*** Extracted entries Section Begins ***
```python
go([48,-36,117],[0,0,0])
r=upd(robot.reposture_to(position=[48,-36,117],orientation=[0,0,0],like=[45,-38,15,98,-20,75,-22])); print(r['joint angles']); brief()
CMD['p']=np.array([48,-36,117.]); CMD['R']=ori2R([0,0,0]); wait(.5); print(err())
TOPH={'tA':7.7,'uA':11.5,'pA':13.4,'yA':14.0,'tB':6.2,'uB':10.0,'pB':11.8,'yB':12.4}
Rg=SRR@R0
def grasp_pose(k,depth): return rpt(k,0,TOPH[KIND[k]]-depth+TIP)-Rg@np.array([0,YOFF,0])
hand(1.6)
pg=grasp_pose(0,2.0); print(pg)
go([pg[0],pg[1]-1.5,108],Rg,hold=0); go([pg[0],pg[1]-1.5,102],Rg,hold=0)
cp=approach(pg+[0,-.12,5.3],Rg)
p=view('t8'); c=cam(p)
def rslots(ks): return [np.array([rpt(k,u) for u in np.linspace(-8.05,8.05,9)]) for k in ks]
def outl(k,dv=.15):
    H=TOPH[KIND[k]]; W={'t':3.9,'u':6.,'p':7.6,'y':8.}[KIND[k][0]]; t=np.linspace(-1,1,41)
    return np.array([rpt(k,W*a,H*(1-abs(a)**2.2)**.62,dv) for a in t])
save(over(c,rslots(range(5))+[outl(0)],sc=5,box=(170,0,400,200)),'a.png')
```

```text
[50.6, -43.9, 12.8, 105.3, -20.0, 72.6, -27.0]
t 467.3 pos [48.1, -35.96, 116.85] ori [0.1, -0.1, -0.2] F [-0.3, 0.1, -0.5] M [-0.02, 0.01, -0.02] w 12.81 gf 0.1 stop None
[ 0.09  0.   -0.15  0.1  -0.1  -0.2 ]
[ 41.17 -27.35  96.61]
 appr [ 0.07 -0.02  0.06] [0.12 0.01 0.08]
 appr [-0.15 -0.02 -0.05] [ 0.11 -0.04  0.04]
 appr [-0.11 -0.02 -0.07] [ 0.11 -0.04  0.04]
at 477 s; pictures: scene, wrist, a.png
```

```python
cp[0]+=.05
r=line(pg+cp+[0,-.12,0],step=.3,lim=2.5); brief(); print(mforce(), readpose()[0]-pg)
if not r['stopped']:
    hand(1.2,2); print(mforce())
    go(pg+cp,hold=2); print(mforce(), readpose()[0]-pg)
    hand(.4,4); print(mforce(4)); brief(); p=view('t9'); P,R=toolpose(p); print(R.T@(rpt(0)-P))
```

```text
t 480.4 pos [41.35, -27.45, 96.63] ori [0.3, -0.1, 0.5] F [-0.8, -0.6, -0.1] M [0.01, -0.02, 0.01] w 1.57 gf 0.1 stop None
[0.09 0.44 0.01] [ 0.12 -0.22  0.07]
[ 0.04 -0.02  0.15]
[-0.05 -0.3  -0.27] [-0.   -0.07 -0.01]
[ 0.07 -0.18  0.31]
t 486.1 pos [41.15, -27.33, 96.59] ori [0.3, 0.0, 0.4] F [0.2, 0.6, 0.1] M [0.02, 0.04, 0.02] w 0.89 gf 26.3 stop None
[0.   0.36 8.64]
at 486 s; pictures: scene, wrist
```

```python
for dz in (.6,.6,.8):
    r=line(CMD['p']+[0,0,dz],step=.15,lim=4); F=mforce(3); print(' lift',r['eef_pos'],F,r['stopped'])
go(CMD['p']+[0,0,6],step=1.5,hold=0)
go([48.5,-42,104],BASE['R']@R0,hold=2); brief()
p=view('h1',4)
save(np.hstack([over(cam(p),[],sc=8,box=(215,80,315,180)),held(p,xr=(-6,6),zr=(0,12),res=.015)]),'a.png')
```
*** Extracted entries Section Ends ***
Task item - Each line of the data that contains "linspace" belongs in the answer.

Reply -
def rslots(ks): return [np.array([rpt(k,u) for u in np.linspace(-8.05,8.05,9)]) for k in ks]
    H=TOPH[KIND[k]]; W={'t':3.9,'u':6.,'p':7.6,'y':8.}[KIND[k][0]]; t=np.linspace(-1,1,41)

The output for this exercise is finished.